It seems to me that adapting Elena Ferrante’s four Neapolitan novels for the stage is hugely ambitious, not that I’ve read them, and though there’s much to enjoy in Melly Stills’ terrific production of April De Angelis’ adaptation, it didn’t quite come off for me.
It has an epic span of sixty years, with forty-six characters, combining the personal story of two women with the concurrent history of a city and the socio-political history of a country. Lenu and Lila are working class Naples girls, who we first meet when they are eight as they become best friends. Their lives diverge when Lila’s very traditional parents force her to leave school, whilst Lenu continues at school, then becomes one of the first in their neighbourhood to go to University.

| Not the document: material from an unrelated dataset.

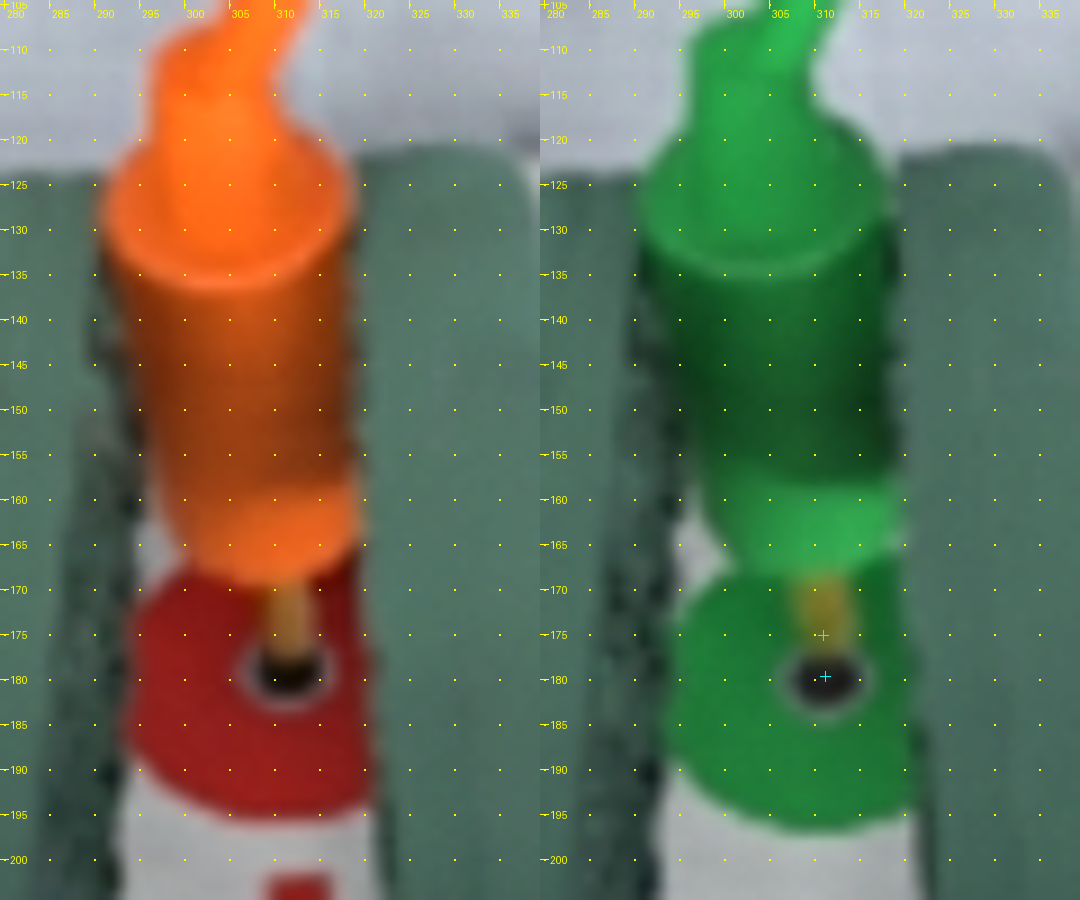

Lenu moves into academia and becomes a writer, marries a professor, moves to Florence and has two children, but struggles to remain a successful author. Feisty Lila is much more of a rebel and leaves her marriage to ‘the boy next door’, a puppet of gangsters, for a rather wild life that starts with factory work but leads her to fighting for workers and women’s rights and brushes with terrorists and gangsters before she marries a local boy again and sets up a business. Their lives converge again when Lenu leaves her husband for a old flame, returning to Naples.
They’ve captured the edginess of Naples very well and Soutra Gilmor’s set of four movable steps with projections, shadows and silhouettes is impressionistic and very evocative. There’s so much story that it is inevitably episodic, but the staging is very inventive, using every trick in the book, including puppetry and stylised movement; the fights, riots, killings and an earthquake (!) are particularly well staged, some gruesomely. You have to keep your wits about you to keep up, though, as it occasionally fails to signpost something that can derail you. An excellent cast of twenty-three actors play all forty-six roles, led by Niamh Cusack as Lenu and Catherine McCormack as Lila.
I admired the production and performances more than I liked the storytelling. I’m not sure they could have done a better job, except perhaps lengthening it and turning it from two parts into three. I’m glad I went, though. I admired the ambition and the inventiveness.